Tim and Karen Beaty are wonderful people. They spend their mornings with God, perched in their respective comfy spots. They frequently tell my brother and me that they love us. They do the same to each other. They have cared for my grandparents, absorbing the pain of watching them age and pass away. They've taken us hiking and birdwatching in Yellowstone and the Grand Tetons. I count them among the great blessings of my life.

And until about age 25, I thought Tim and Karen were basically perfect—that when they gave me advice, it was right; that our relationship couldn't get any better. Psychologists call this idealization. In layman's terms, it means I put my parents on a pedestal. When I got old enough to see the Beatys not just as my mom and dad, but as distinct creatures with their own inner worlds and lives, the pedestal started to break; the ideal had a crack running through it. I began to see them as mere humans, and it stung.
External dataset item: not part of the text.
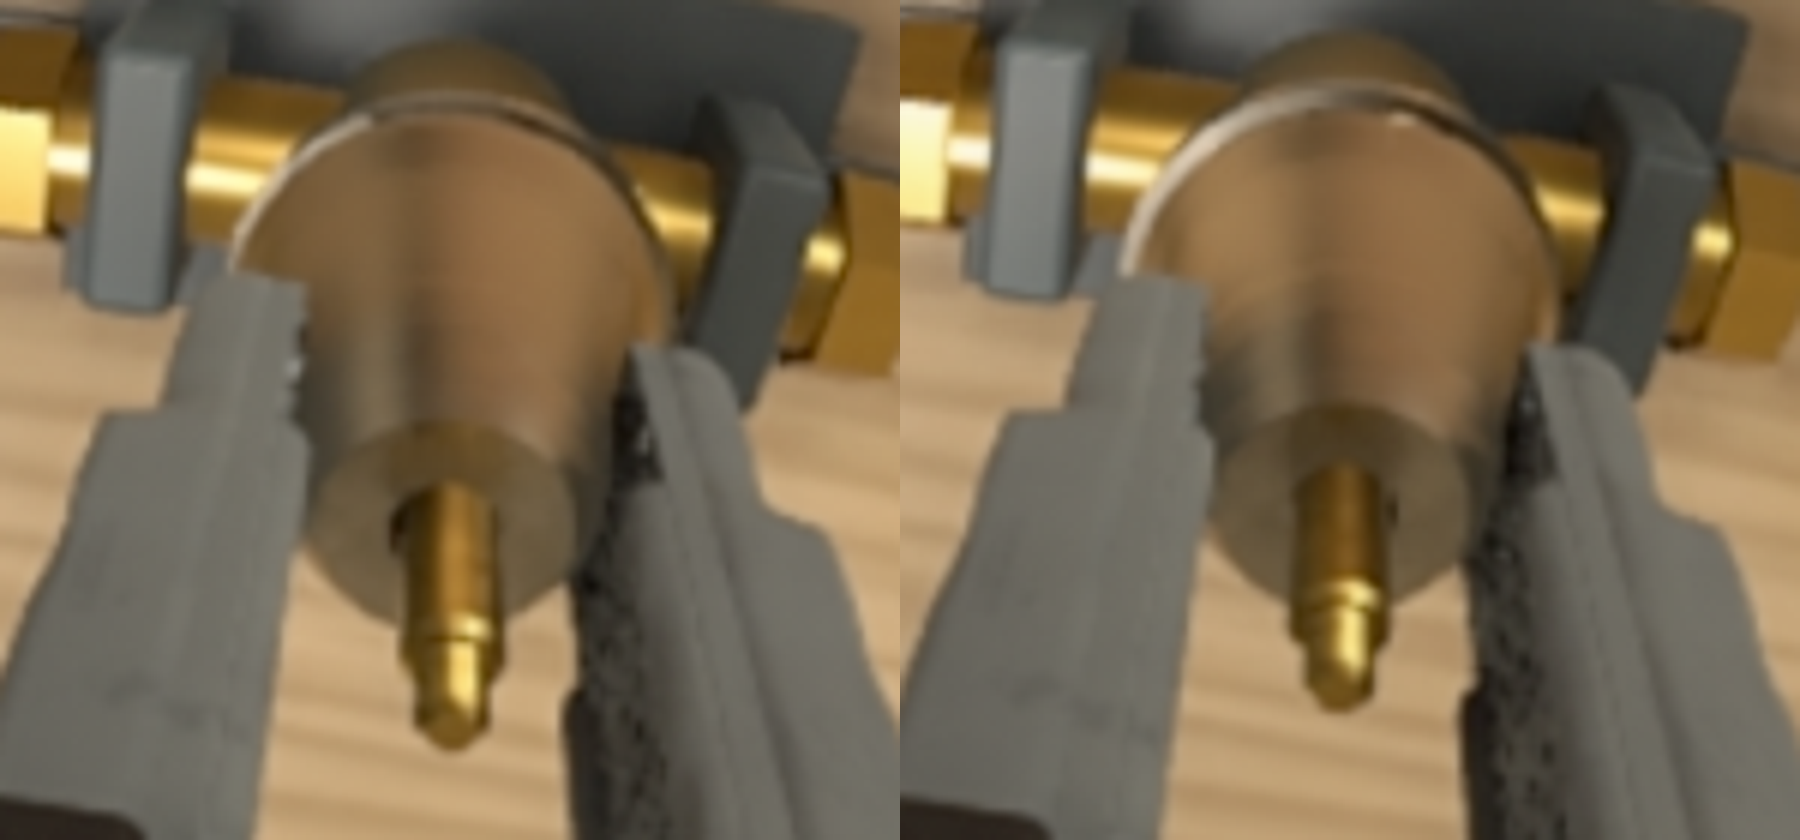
Leslie Leyland Fields, who wrote this month's cover story, never had a chance to idealize her father. Abuse and abandonment kept her and her five siblings from ever forming a loving bond with their dad. Even as an adult, when Leslie determined to forgive him and reenter his life, he was defensive and disinterested. But a shift happened in Leslie:

I began to see him more fully. I realized I was not the only one jumped, robbed, and bleeding beside the road: he lay there too. . . . I was laying down his selfishness and crimes, and leaving them in the hands of God.

A central truth of the gospel is that every one of us, parent and child, bears the mark of original sin. Sinners are always raised by sinners. The magnitude of the sin is different in each family, but seeds of selfishness, impatience, and malice are in them all. Without the intervening grace of God—whether by common grace or the grace of salvation—we're doomed to repeat the mistakes of the generations before us.

Another central truth of the gospel is that grace is enough to pull us out of the muck of sin into a glorious life in Christ. It's what made Dietrich Bonhoeffer not just an eccentric dissident obsessed with fashion but a hero of the faith. It's what can make parenting not an elusive quest for "happiness" but a journey of joy. It's what makes the church not a squabbling social club but a loving family. And it's what empowers my parents and me to accept and enjoy one another after nearly 30 years of life together, mere humans though we are.